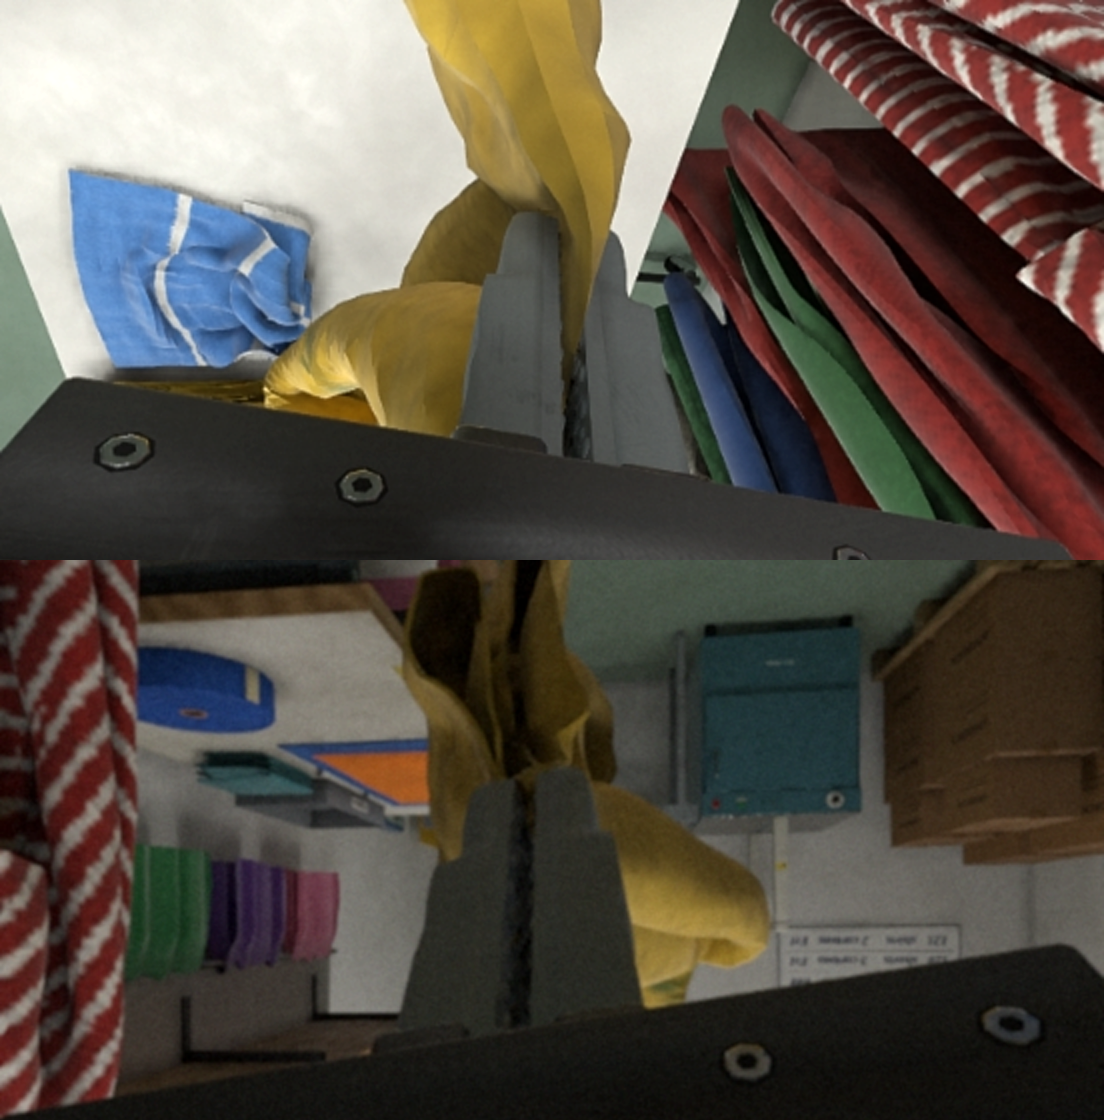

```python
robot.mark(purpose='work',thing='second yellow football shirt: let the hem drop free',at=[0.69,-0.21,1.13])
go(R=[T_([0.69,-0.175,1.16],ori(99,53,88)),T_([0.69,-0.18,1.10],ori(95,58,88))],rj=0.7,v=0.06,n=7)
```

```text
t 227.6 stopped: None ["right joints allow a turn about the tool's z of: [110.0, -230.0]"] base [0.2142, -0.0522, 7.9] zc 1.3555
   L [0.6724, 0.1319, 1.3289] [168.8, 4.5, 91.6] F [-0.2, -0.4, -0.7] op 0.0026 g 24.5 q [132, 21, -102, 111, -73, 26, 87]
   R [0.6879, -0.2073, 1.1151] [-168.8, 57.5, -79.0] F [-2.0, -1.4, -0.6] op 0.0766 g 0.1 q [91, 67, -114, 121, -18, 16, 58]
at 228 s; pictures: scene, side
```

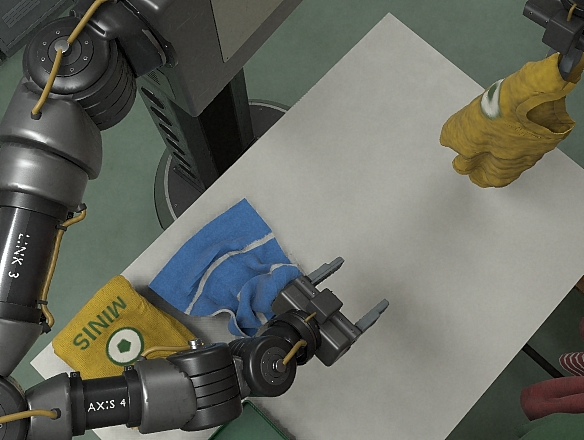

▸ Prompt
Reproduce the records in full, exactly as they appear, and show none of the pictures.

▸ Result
```python
robot.mark(purpose='work',thing='second yellow football shirt: let the hem drop free',at=[0.69,-0.21,1.13])
go(R=[T_([0.69,-0.175,1.16],ori(99,53,88)),T_([0.69,-0.18,1.10],ori(95,58,88))],rj=0.7,v=0.06,n=7)
```

```text
t 227.6 stopped: None ["right joints allow a turn about the tool's z of: [110.0, -230.0]"] base [0.2142, -0.0522, 7.9] zc 1.3555
   L [0.6724, 0.1319, 1.3289] [168.8, 4.5, 91.6] F [-0.2, -0.4, -0.7] op 0.0026 g 24.5 q [132, 21, -102, 111, -73, 26, 87]
   R [0.6879, -0.2073, 1.1151] [-168.8, 57.5, -79.0] F [-2.0, -1.4, -0.6] op 0.0766 g 0.1 q [91, 67, -114, 121, -18, 16, 58]
at 228 s; pictures: scene, side
```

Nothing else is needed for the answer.